As the second largest oil producer in sub-Saharan Africa, with production levels most recently estimated at 1.22 million barrels per day (bpd), the Republic of Angola continues to make strides across the upstream segment of its hydrocarbon sector. However, more recently it is the southern African country’s downstream sector that has been gaining faster momentum, with many large-scale projects underway. By prioritizing these downstream mega-projects, the government of Angola aims to improve domestic capacity, reduce refined petroleum imports and begin to firmly establish the country as an energy secure and independent hydrocarbon market. The Angola Oil & Gas conference, organized by Energy Capital & Power and taking place from November 29 and 30 to December 1, investigates this very topic, with panel discussions centered on the need to expand Angola’s downstream sector.
Currently, 80% of the country’s refined petroleum products are imported, costing Angola $1.7 billion per annum to meet domestic demand. With this reality sharply in focus, the government is accelerating energy security and self-sufficiency ambitions, and with 8.2 billion barrels of its own oil reserves, there is a strong case for both the upgrade of current facilities and for the construction of new refineries countrywide.
Angola’s only operating refinery, the Luanda refinery, currently meets just 20% of domestic demand, producing approximately 60,000 bpd. However, the government aims to expand this capacity, with a $235 million project in the pipeline, which will take production to 72,000 bpd. According to H.E. Diamantino de Azevedo, Minister of Mineral Resources, Oil and Gas, this project alone will save the southern African country approximately $200 million in import costs. What’s more, the Ministry, through national oil company Sonangol, is developing three new refineries located in Cabinda, Soyo and Lobito. Two of the refineries, Cabinda and Soyo, are being developed by US-based Quanten Consortium Angola, with production estimated at 60,000 bpd and 100,000 bpd, respectively.
Additionally, a public tendering process for the third and largest refinery—the 200,000-bpd Lobito refinery— has already been launched as of October 2021. Overall, the Angolan government is targeting the production of 360,000 bpd locally, prioritizing meeting domestic demand while driving socioeconomic growth and industrialization.
Meanwhile, with Angola prioritizing the expansion of natural gas backed by over 13.5 trillion cubic feet (tcf) of reserves – the eighth largest in Africa – the government is also focused on improving the production, refining and distribution of gas products, particularly Liquefied Natural Gas (LNG).

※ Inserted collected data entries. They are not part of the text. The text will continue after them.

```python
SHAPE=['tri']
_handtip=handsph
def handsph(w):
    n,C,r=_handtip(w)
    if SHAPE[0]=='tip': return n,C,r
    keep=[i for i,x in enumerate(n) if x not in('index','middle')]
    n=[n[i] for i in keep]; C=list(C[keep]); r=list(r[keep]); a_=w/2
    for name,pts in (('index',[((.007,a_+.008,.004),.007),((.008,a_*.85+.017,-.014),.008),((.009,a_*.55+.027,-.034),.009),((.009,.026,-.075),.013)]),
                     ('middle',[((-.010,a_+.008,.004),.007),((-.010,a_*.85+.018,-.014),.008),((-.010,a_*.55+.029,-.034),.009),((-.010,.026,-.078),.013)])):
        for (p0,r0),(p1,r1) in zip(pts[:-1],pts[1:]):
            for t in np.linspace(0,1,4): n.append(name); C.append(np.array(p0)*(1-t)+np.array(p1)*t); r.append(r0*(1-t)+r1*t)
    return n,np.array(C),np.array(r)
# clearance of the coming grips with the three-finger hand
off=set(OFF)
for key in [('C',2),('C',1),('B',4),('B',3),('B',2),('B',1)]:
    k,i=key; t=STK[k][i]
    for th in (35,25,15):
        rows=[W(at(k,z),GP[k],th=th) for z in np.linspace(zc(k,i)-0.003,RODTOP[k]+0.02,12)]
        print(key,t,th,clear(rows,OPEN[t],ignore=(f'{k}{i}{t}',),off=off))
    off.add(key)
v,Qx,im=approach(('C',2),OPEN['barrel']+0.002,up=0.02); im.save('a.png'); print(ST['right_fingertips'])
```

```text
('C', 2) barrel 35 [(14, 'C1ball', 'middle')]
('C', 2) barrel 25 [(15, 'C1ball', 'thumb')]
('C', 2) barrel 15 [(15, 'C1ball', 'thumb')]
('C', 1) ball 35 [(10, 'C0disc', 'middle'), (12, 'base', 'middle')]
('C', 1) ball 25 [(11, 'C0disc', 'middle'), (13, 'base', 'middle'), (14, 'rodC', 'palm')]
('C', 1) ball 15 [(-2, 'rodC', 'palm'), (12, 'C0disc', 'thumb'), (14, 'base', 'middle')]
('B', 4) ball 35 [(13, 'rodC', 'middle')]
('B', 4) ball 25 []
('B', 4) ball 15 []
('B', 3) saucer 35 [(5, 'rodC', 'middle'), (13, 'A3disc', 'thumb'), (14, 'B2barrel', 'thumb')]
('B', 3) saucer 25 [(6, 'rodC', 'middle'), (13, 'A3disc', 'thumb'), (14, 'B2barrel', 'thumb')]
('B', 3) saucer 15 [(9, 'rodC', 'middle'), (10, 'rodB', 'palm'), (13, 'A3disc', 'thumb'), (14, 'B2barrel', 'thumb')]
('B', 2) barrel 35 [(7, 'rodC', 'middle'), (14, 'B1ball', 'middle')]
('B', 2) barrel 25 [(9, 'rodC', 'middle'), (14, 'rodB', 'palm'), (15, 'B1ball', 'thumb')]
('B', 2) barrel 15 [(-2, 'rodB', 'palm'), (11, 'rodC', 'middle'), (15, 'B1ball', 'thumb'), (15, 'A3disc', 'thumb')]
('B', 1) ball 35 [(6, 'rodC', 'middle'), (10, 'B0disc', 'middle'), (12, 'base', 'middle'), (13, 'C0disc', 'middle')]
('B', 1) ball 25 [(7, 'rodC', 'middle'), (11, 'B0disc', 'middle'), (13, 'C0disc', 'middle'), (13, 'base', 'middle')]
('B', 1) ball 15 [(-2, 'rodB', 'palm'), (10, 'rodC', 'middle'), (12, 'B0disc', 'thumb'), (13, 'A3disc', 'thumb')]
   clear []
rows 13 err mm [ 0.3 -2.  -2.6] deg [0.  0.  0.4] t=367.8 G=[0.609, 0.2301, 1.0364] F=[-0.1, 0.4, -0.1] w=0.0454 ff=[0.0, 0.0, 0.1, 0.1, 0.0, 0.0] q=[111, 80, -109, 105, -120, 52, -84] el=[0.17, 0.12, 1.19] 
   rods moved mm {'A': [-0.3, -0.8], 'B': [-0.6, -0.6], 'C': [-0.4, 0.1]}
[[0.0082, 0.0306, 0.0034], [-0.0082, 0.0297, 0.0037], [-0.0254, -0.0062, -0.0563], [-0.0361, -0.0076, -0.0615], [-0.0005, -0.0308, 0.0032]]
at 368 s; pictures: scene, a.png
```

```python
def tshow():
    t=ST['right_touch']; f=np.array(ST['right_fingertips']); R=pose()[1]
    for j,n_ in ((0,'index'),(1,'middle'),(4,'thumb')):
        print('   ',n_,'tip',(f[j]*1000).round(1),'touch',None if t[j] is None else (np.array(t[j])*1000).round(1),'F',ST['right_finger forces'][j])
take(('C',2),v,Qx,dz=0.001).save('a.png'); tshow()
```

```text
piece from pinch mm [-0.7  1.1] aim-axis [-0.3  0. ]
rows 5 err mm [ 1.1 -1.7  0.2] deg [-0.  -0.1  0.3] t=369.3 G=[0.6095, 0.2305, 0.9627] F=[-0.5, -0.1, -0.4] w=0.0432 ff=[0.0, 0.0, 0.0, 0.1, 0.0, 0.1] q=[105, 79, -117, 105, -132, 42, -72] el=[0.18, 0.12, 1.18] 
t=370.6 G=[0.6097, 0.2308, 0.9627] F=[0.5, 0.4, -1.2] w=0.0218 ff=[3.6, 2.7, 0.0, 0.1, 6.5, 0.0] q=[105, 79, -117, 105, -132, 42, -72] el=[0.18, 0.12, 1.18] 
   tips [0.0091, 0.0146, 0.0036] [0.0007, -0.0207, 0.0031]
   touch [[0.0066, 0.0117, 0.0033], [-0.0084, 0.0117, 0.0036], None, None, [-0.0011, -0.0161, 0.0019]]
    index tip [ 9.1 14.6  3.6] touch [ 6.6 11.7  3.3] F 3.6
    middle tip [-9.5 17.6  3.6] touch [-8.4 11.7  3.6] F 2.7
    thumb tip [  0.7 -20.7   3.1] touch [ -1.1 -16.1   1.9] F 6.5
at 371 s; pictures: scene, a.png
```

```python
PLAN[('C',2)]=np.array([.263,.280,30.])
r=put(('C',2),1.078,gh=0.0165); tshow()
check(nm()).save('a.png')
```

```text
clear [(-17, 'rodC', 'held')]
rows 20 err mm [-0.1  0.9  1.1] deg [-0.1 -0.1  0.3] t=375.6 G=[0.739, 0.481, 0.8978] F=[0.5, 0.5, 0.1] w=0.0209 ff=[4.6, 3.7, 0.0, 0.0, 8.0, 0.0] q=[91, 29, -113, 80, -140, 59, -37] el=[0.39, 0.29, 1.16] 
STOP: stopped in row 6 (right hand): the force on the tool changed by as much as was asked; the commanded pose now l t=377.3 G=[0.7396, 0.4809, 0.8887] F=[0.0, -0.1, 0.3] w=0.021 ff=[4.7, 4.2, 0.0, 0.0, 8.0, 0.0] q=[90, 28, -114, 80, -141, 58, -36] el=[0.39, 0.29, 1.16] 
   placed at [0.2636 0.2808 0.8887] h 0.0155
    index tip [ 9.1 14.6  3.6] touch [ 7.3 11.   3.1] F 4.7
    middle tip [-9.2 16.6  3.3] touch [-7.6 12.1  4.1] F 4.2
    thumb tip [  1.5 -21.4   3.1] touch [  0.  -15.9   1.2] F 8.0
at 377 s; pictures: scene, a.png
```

Currently, the Angola LNG Plant is actively producing LNG, having been in operation since 2013. Jointly owned by the Cabinda Gulf Oil Company (Chevron) with a 36.4% stake; Sonangol with 22.8%; bp with 13.6%; Italy’s Eni with 13.6% and TotalEnergies with 13.6%, the project boasts a production capacity of 5.2 million tons per annum. Moreover, the plant comprises a single facility that is able to produce LNG, propane and butane, supplied by a network of pipelines from offshore fields. As gas-related exploration and production ramps up across the country, new projects are also expected to gain momentum in the next few years.
Finally, to strengthen Angola’s downstream infrastructure, particularly with regards to the efficient transportation of both oil and gas, the government is ensuring investments in associated infrastructure programs, such as pipelines. In this respect, the Angolan government signed a $5 billion deal with the government of Zambia in 2021, for the construction of an oil pipeline that will link the two southern African nations. The pipeline will enable Angola to supply Zambia with finished petroleum products, strengthening regional petroleum trade.
Meanwhile, aligned to the country’s 2018-2022 National Development Plan, the government has strategic intent to improve port infrastructure together with targets of strengthening oil and gas trade regionally and throughout the African continent. Accordingly, developments such as the proposed sixth international seaport, the Barra do Dande Port, located 50 km north of the capital city, are set to improve Angola’s downstream industry. The $1.5 billion deepwater port will comprise 29 storage tanks, terminals for both solid and liquid bulk materials, a container terminal, a multi-use terminal and petroleum support zone. What’s more, global supply chain company, DP World will be investing $190 million to transform the Port of Luanda into a regional maritime hub, thereby thoroughly scaling up Angola’s downstream capacity, while strengthening regional hydrocarbon trade.